Drawing from my pocket her letter and the copy of the will I had prepared I explained as best I could why I had come. I was tolerably confused. I could not question her entire sanity, and as I did not wish in any way to hint at what I felt concerning Emily I soon involved myself in a veritable dust of legal pedantry. Finally I asked whether there were other children.

Mrs. Drainger heard me out in ironic silence.

"I have no others," she admitted at length, and added after a second, "Thank heaven!"

"There remains only one other matter," I said. "The provisions of your will are such that unless she knows them in advance Miss Emily will almost inevitably forfeit the inheritance."

"I am aware of that," said the voice, and the pale hands moved imperceptibly. "I am quite well aware of what I am doing, Mr. Gillingham, and I repeat, my daughter is not to ask impertinent questions."

I bowed, somewhat ruffled. I added that it would be necessary to witness her signature in the usual manner. She seemed surprised to learn that two persons were necessary, and remained silent.
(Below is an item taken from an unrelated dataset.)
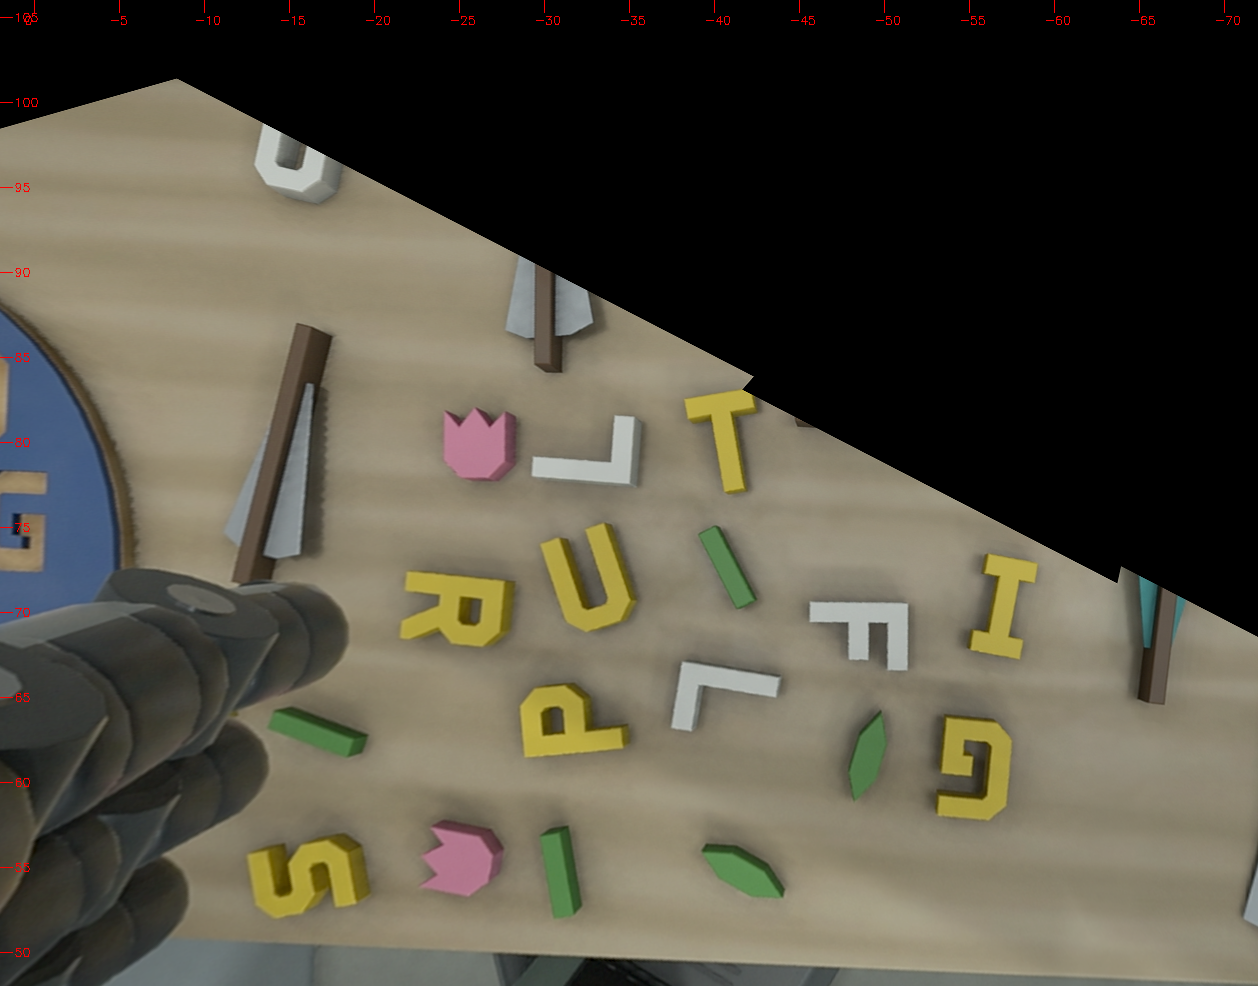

"Call Emily," she directed.

"Emily will not do," I objected, "since she is a possible beneficiary."

"I am aware," she responded coldly. "Call Emily."

Emily, being summoned, was directed to procure the presence of a Mrs. Mueller, living near by, who occasionally helped with the work. She seemed unusually tractable and departed on her errand without comment.

For some three or four minutes Mrs. Drainger did not speak. I could not, of course, see her face; but once or twice her hands shifted in her lap, and I thought she was perturbed. My own conversational efforts had been so uniformly unfortunate that I concluded to remain silent.